• Толпа
  • Лирическое отступление
  • Послесловие

    «…Неотрывно, долгими глотками пил художник терпкий воздух искусства, суровую радость творца, того, кто отдавая себя, должен дойти до гибельного предела, кто обретает суровое счастье свободы, лишь укрощая железной рукой любой произвол, и переживает мгновения свершений, лишь аскетически покорствуя собственному чувству правдивости.

    Странно то было и горестно, но не более странно и горько, чем любой удел человеческий: в своем суровом самоотречении этот художник, убежденный, что работать он может, лишь исходя из глубочайшей правдивости и неумолимо ясной сосредоточенности, художник, в чьей мастерской не находили себе прибежища ни прихоти, ни сомнения, — он в своей жизни был дилетантом и потерпевшим крушение искателем счастья, и он же, ни за что не соглашавшийся показать кому-то неудачную картину или рисунок, страдал под темным бременем бессчетных неудавшихся дней, неудавшихся лет, безуспешных попыток любви и жизни»

    (Герман Гессе «Конская Круча»)

    Эти строки мне захотелось привести, как еще один взгляд на жизнь и судьбу Искателя. На мой взгляд, они отражают те душевные противоречия, которые я встречал у многих и многих российских мистиков, — и Мастеров и учеников. Я хотел бы здесь, в конце этой книги разрушить миф о неком «идеальном Мастере», которого многие начинающие Искатели хотели бы видеть своим Учителем, или видят в том человеке, у которого уже учатся. Это совсем не повод для пессимизма. Скорее, наоборот. У Пути нет завершения… И, по моему глубокому убеждению, Учитель и Ученик — это не функции, а состояния. И каждый день предлагает тому кто хочет учиться, множество ситуаций и людей у которых можно и нужно учиться. Мне кажется, что важно не то, будет ли идеальным человек, у которого в данный момент ты учишься, важно, чтобы ты сам был настоящим Учеником.

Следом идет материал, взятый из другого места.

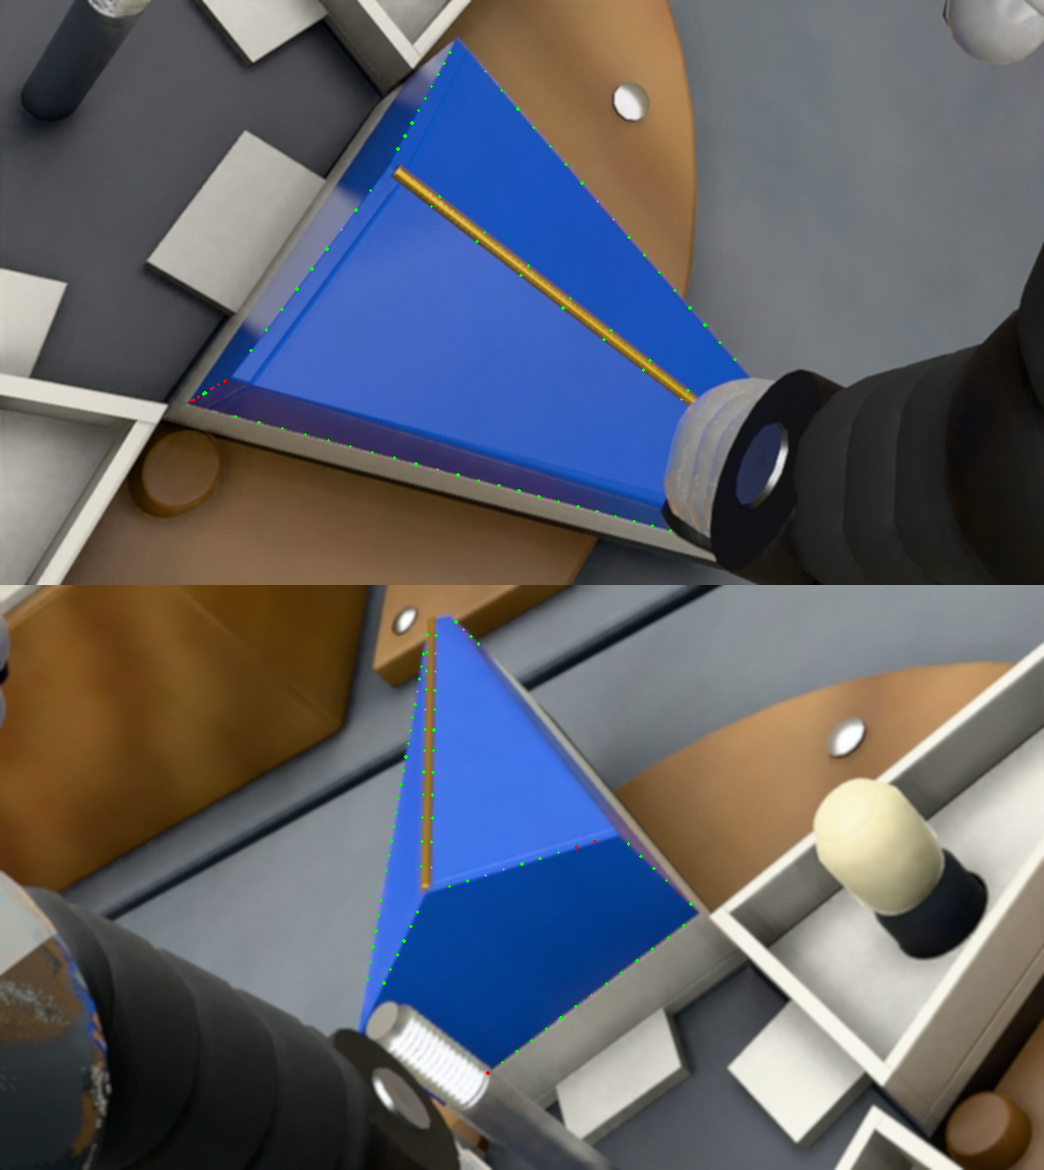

    Мне посчастливилось встретить очень многих замечательных людей. Лишь о некоторых из них я написал в четырех книгах. Я не встречал идеальных людей, — я встречал живых, в полном смысле этого слова, людей, с их верой и сомнениями, удачами и неприятностями, радостью и болью. Это не какие-то необычные, сверхъестественные люди, — может быть, одна особенность есть в них: рядом с ними пробуждается неукротимое желание Искать, Верить, Любить…


    В заключение я приведу небольшой рассказ, который я написал одиннадцать лет назад, и который, несмотря на то, что прошло столько времени, в чем-то отражает мое настроение на момент завершения этой книги:

    Толпа

    Август 1991.

    Мы познакомились с Димой четыре года назад в поезде Москва — Ленинград. Я ехал в сидячем вагоне и Дима оказался моим соседом. На хороший сон этой ночью я не рассчитывал, а потому с удовольствием ввязался в разговор. Дима оказался весьма интересным собеседником. По специальности инженер-химик, он был очень начитан и в его речи частенько звучали имена Хайдегера, Фрейда, Бердяева, Кастанеды и еще много других, о ком я даже и не слышал. Поначалу я держался с ним немного высокомерно: его цитаты, манера говорить, вся его угловатая фигура, резкие движения, — все это заставило меня отнести его к категории «истеричных интеллектуалов». Вскоре, однако, в очередной для себя раз я убедился, сколь неоправданно приклеивать к человеку какой-либо ярлык, загонять его в узкие рамки подобных категорий. Безусловно, Дима был неврастеником и напыщенным интеллектуалом. Но это был лишь его фасад, за которым таилось очень и очень многое.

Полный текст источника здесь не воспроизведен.